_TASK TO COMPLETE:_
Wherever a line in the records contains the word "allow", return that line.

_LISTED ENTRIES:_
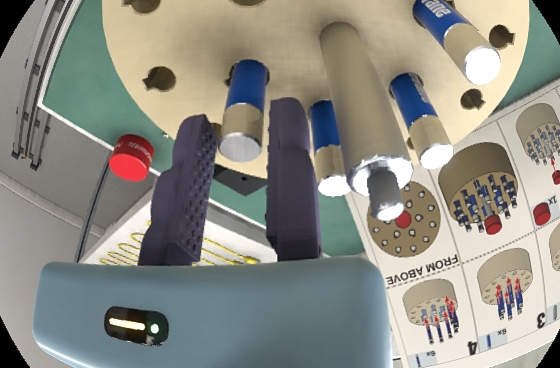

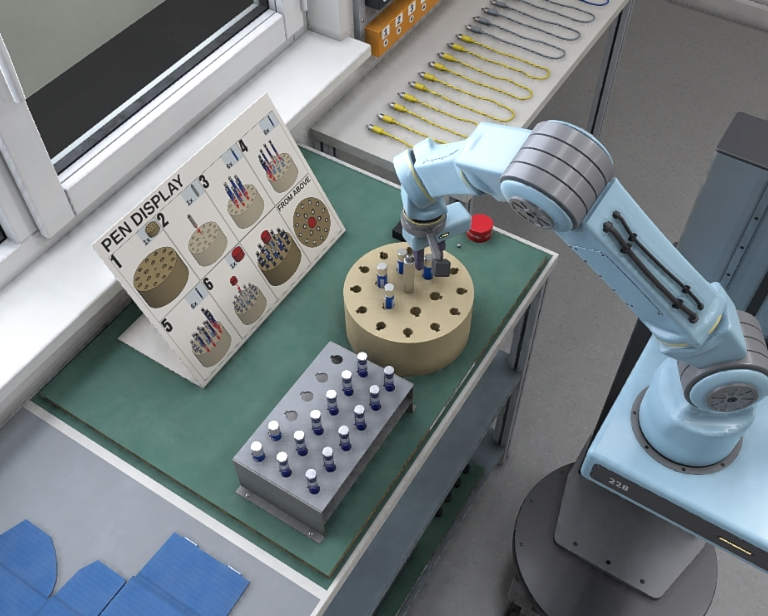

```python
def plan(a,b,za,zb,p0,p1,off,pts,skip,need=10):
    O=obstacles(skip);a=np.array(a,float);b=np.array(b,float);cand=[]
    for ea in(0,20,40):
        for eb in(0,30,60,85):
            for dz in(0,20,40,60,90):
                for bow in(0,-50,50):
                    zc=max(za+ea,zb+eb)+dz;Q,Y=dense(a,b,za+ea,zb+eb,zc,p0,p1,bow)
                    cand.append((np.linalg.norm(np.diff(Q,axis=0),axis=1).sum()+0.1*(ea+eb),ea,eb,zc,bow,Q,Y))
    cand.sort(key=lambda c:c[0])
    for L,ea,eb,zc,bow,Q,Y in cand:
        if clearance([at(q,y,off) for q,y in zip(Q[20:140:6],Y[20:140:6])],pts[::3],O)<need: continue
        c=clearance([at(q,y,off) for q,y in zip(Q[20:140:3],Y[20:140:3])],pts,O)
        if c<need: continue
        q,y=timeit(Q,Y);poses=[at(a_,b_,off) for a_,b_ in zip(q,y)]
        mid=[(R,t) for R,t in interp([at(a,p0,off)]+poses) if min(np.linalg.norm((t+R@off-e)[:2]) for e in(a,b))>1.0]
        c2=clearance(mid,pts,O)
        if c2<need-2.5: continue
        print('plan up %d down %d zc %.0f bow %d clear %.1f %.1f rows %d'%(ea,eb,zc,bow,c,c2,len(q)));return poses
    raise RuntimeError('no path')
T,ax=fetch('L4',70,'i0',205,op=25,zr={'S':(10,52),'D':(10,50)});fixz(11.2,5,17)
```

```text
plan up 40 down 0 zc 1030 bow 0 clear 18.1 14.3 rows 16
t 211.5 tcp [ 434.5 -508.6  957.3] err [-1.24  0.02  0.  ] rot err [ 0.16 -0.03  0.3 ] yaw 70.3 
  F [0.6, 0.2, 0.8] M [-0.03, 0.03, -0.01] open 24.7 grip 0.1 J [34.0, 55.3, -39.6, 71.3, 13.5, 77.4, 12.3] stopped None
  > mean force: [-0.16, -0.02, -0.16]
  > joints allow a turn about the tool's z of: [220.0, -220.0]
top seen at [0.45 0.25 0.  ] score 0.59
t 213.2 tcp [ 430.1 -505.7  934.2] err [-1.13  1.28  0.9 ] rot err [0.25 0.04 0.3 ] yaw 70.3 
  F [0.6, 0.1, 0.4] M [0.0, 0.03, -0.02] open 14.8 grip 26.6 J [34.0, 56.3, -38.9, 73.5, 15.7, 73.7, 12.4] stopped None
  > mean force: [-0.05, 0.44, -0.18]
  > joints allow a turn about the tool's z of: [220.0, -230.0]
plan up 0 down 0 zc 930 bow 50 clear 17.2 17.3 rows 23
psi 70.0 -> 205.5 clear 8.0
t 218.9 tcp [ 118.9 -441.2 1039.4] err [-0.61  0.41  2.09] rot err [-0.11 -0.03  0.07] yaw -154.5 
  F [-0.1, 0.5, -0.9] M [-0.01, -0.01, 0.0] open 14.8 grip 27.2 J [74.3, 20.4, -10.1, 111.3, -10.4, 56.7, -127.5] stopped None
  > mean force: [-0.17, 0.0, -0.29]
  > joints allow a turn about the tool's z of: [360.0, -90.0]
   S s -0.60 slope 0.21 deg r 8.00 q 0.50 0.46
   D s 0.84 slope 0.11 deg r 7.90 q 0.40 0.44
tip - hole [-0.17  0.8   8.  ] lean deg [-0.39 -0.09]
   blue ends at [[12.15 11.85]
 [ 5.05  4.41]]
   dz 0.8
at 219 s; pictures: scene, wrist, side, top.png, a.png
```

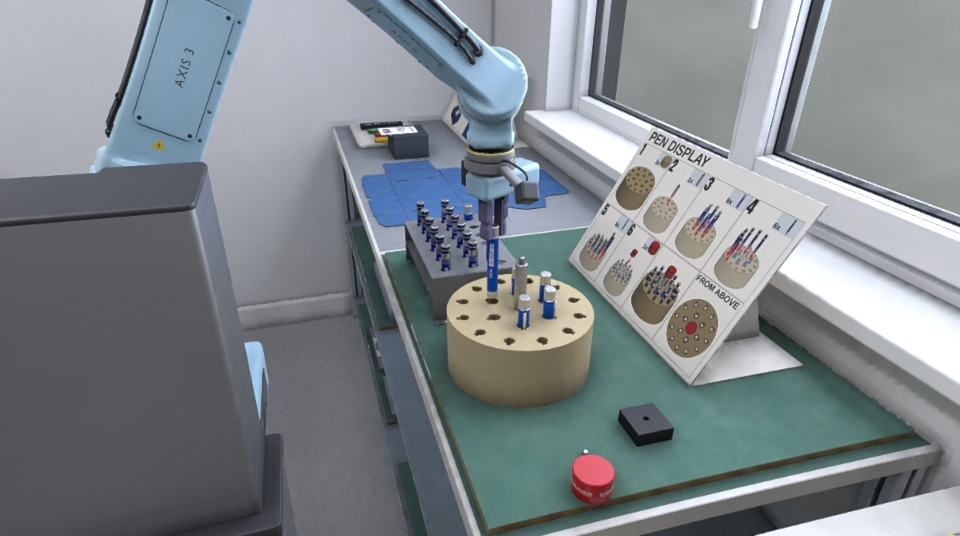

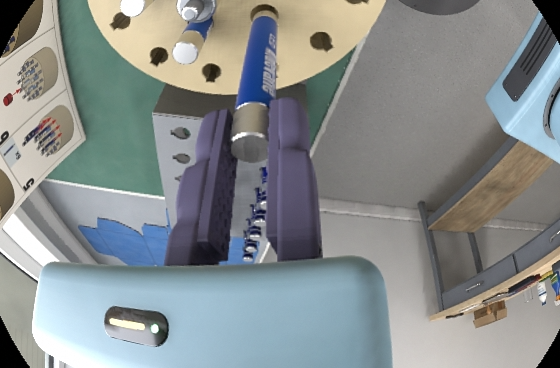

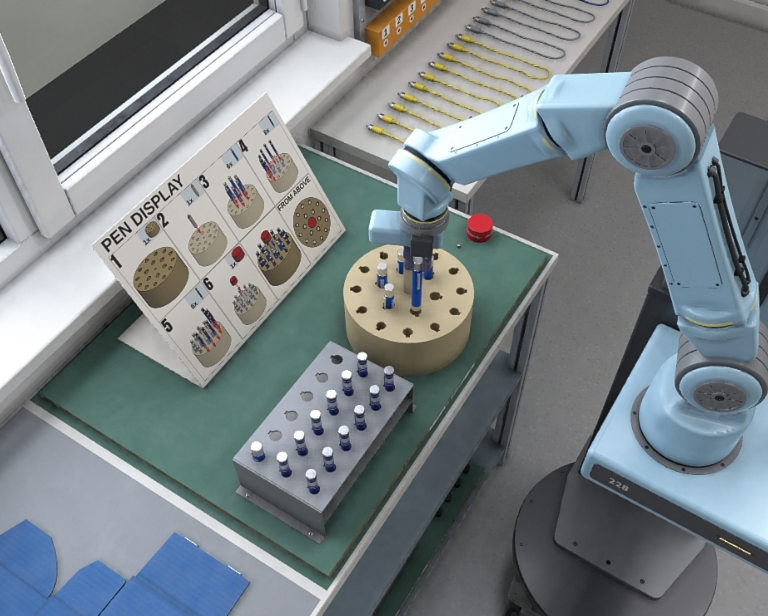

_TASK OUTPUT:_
  > joints allow a turn about the tool's z of: [220.0, -220.0]
  > joints allow a turn about the tool's z of: [220.0, -230.0]
  > joints allow a turn about the tool's z of: [360.0, -90.0]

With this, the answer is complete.